Le 9 juin 2023, une étude sur le déplacement des mammifères terrestres pendant le confinement a été publiée dans la revue américaine Science. Cette étude est le fruit d’une collaboration internationale de 174 chercheurs à laquelle les scientifiques de l’Office français de la biodiversité ont participé.
Pendant la pandémie de COVID-19, de très nombreux Etats ont décidé de mettre en place des confinements plus ou moins stricts de leur population humaine pour tenter d’enrayer la progression de la maladie.
Si cette situation inédite a brutalement freiné le fonctionnement de nos sociétés, elle a également été l’opportunité d’étudier les effets de la présence humaine sur les déplacements des mammifères terrestres.
« Une précédente étude (Tucker et al 2018) avait montré que les déplacements des grands mammifères sont fortement réduits à mesure que l'empreinte humaine augmente. Mais, entre la présence, les activités et les infrastructures humaines, il est très compliqué de déterminer ce qui impacte le plus leurs déplacements.
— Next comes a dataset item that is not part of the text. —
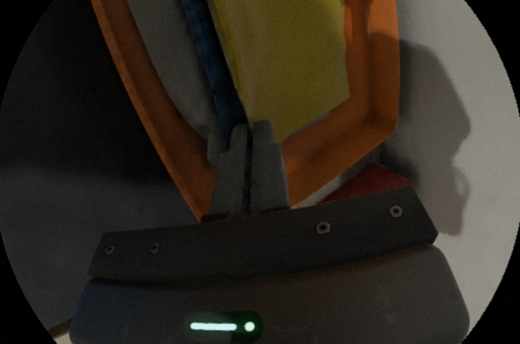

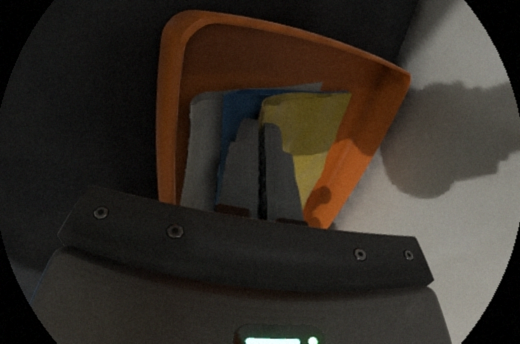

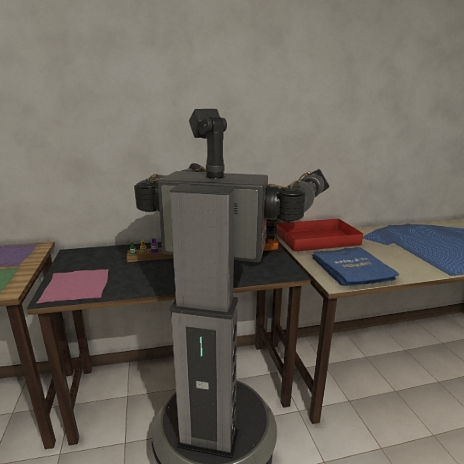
Les données permettant d'approcher ces questions sont difficiles à obtenir à large échelle, notamment sur la fréquentation humaine et ses variations spatio-temporelles sur une échelle aussi large » souligne Pascal Marchand, chargé d’études et de recherche en écologie comportementale à la direction de la recherche et de l’appui scientifique de l’OFB.
Pour tenter de trouver des éléments de réponse, 174 chercheurs du monde entier ont collaboré ensemble. À l'aide de données GPS, ils ont comparé les mouvements de 2 300 individus de 43 espèces de mammifères terrestres pendant le 1er confinement de 2020 par rapport à leur comportement à la même période l’année précédente.
« En France, l’Office français de la biodiversité a fourni des données enregistrées par les colliers GPS déployés sur les bouquetins des Alpes dans les massifs de Belledonne et du Bargy. Le Parc national des Ecrins (Bouquetin des Alpes) et le Parc national des Pyrénées (Bouquetin ibérique) ont également fourni des données GPS » précise Pascal Marchand.
Si les résultats varient en fonction des espèces, des pays étudiés et de la sévérité du confinement mis en place, cette étude montre cependant que le comportement spatial des mammifères a été largement modifié. Les distances parcourues en 1h par les mammifères sauvages ont diminué en moyenne de 12 %, suggérant que les petits déplacements réalisés d’ordinaire pour éviter les humains ont été moins fréquents pendant le confinement. En revanche, les distances parcourues en 10 jours, qui renseignent plutôt sur les grands déplacements et la perméabilité des paysages, ont augmenté jusqu’à 73 % dans les pays où le confinement était le plus strict, comme la France. Les mammifères étaient également 36 % plus proches des routes qu’ils ne l’étaient l’année précédente, ce qui révèle l‘incidence du trafic routier sur l’utilisation de l’espace par les animaux.
Selon cette étude, la mobilité humaine est donc un déterminant clé du comportement des mammifères terrestres. Par conséquent, en plus des infrastructures (routes, chemins, etc) qui fragmentent les habitats et réduisent les déplacements, les politiques publiques devraient également considérer le volume de présence humaine dans les zones importantes pour le déplacement des animaux. L’étude démontre également que de nombreuses populations d'animaux sauvages sont capables de répondre rapidement aux changements de mobilité humaine, ce qui ouvre des perspectives positives pour les futures stratégies de conservation et d’aménagement durable des territoires.